One of the games I played, Itches and Scratches, needed another player — Mum. It was fun, though the itch could often get out of hand. Any itch I had was likely to be in a part of the body I couldn’t reach, and I would have to ask Mum to scratch it. Having the itch scratched was sheer Heaven, but it wouldn’t be long before another itch broke out, and then Mum would have to scratch that one also. After three or four such itches, I seemed to be itching all over and would be wondering whether the game was so much fun after all.
Sometimes the game took on a new twist. It would happen that when I had an itch and Mum came to scratch it, the itch wasn’t affected in the slightest. Then Mum said, ‘Shall we try scratching bits of your body which don’t itch at all? Somewhere quite different.’ I could do a certain amount of scratching myself, and I discovered that if there was an itch somewhere on my right leg near the foot, then scratching part of my left arm completely cured it. The same trick only worked less well on the other side because I found it harder to scratch my right arm. What’s more, the phantom itch, when treated by remote control in this way, was much less likely to break out again.

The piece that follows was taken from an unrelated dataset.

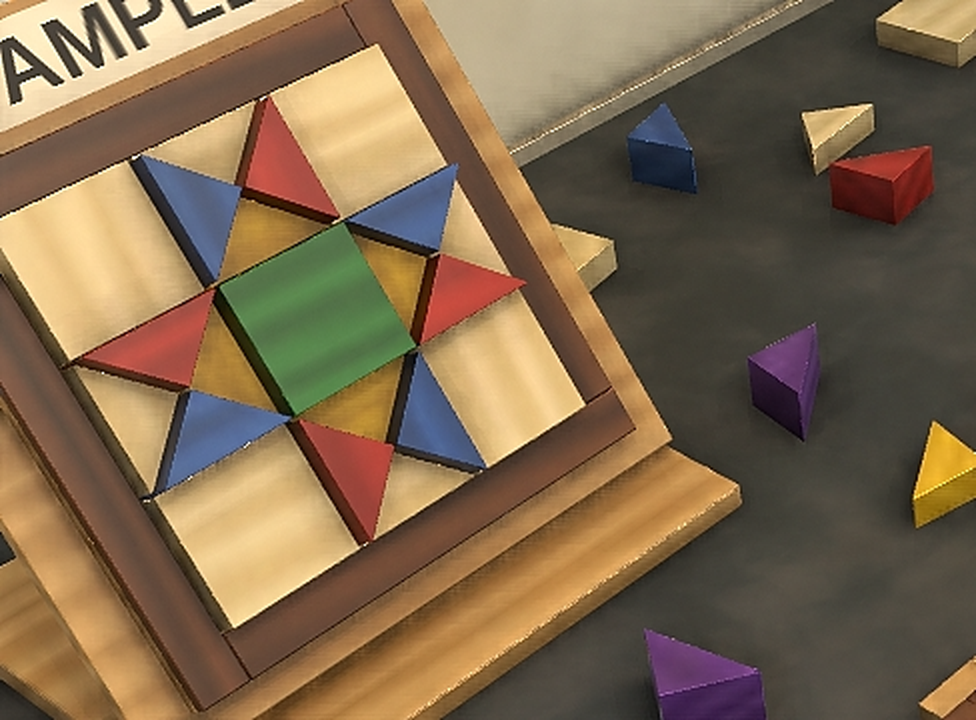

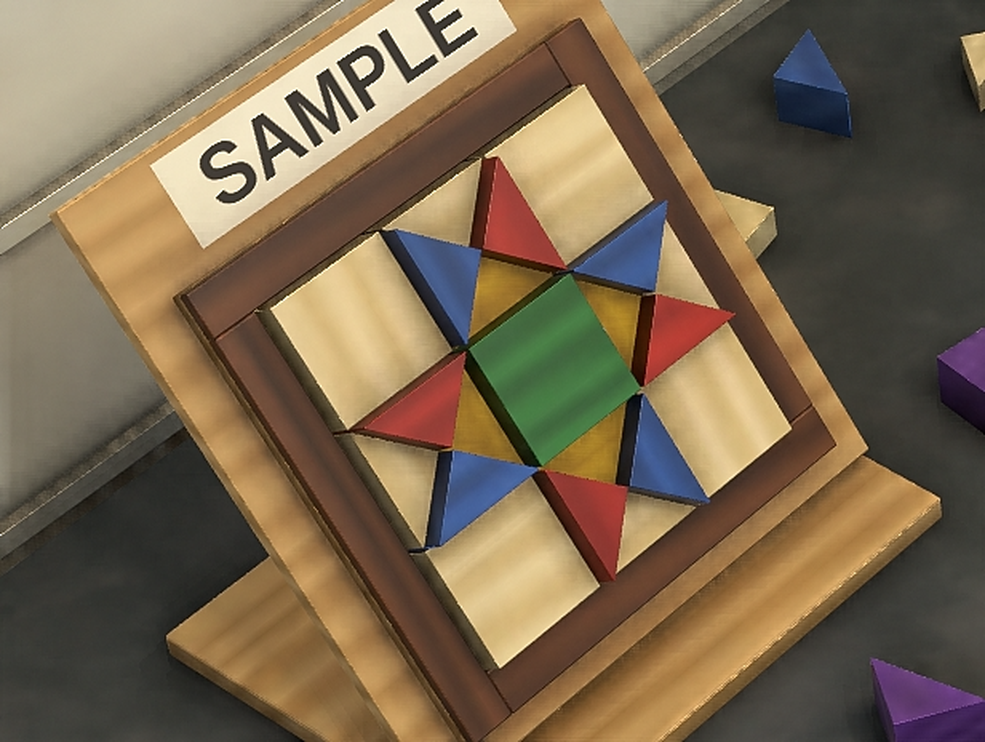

I pestered Mum to tell me how this piece of body magic worked. She said she didn’t really know, but I could ask Dr Duckett next time he called. Dr Duckett was the local doctor, portly and fierce of eyebrow. He smelled of the little cigars he smoked, pungent little things. Weren’t they called Wills Whiffs? They were certainly whiffy. Once I heard Dad say, ‘Why can’t he smoke cigarettes, like a normal doctor?’, not meaning a joke.
Dr Duckett was a very good explainer. He thought for a moment after I asked him about the itches and then said, ‘John, you know how sometimes a light bulb has two switches, on different sides of the room?’
‘Oh yes!’ I had always been fascinated by such things.
‘If you turn on a switch near the door, the ceiling light comes on. Yet you could turn off the same light’ (well, I couldn’t, couldn’t have reached even if I was allowed out of bed, but I had seen it done) ‘by using a different switch right over on the other side of the room. Well, itching is to do with nerves, and in a way nerves are the body’s “wiring”. The wiring of the body is a much more complicated business than the wiring of a house, but sometimes you can put your finger on an itch-switch in a place you wouldn’t expect.’
Dr Duckett gave me so much to think about. No wonder I loved him. I decided that I’d try to understand house wiring as soon as possible. In the meantime I marvelled at the thought of all those little wires running through my body carrying every sort of command. Most of my wires, barring the odd sparky fluke, were connected properly and working well. I didn’t need to think of myself as completely ill. It was only part of me that was ill. I was partly well.
One day I would have a house of my own, a cheerful house much more colourful and full of life than the one I was stuck in now. I would have a house built entirely to suit my needs. I talked about it with Mum. She warned me that planning a house was a lot of work, and I was grateful for her ideas, but I made a secret alteration to her suggestions. When it really happened I wasn’t going to hire an electrician. I knew someone who would do it so much better. All the wiring was going to be done by Dr Duckett.